Bauman specifies that communal violence against Christians was on the rise after the Mandaikadu riots which led to the destruction of churches, temples, schools, convents, and the poisoning of wells in south India in 1982. Such widespread Hindu-Christian violence has been attributed to a number of factors such as the Sangh Parivar’s (Hindu nationalist movement) endeavour to expand Hindu unity by marginalizing Christians and other religious minorities, the growing discontent against converted Dalit Christians, politics over proselytization, and growing economic competition between Hindus and Christians. Bauman suggests that the intensity of anti-Christian violence in India coincided with the increase of religious violence at the global level. He indicates that India is one of 151 countries where Christians have experienced restricted religious freedom and unprecedented communal violence on a regular basis.

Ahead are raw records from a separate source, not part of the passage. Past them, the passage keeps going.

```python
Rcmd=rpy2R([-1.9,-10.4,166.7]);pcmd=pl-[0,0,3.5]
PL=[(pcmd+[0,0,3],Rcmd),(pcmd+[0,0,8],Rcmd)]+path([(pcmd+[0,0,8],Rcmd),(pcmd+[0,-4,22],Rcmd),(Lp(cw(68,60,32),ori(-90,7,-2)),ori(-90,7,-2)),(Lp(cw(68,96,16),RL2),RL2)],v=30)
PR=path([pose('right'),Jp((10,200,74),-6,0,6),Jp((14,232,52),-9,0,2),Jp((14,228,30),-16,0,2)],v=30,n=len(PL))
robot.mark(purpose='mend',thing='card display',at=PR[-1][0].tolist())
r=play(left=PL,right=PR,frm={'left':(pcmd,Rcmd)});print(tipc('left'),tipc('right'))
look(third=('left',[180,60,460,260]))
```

Bauman contends that even though the Kandhamal tragedy received attention from domestic and international media, hundreds of small-scale, isolated instances of violence against Christians have not been widely covered; therefore, most are unaware of the actual number of violent acts against Christians in India—approximately 350 communal acts of violence take place every year against Christians in one way or another. Since violence against Christians in India has become an everyday phenomenon, Bauman uses the phrase “everyday anti-Christian violence.” He asserts that the Hindu-Christian violence that took place in Kandhamal was the most destructive communal violence in India post-independence. Bauman traces the roots of the violence to entrenched Kandha-Pana tensions, Oriya interventions, communalization of the conflict by the Sangh Parivar, and the politics of religious conversion. Accordingly, those who supported the Sangh Parivar’s project of religious homogenization benefited the most from the anti-Christian violence in Odisha. The Kandhamal case study in this book clearly reveals that anti-Christian violence has affected the physical, psychological, educational, economic, and occupational aspects of the Indian people considerably. Bauman argues persuasively that Hindu-Christian violence in India is not isolated incidents, but an everyday phenomenon that needs further historical examination.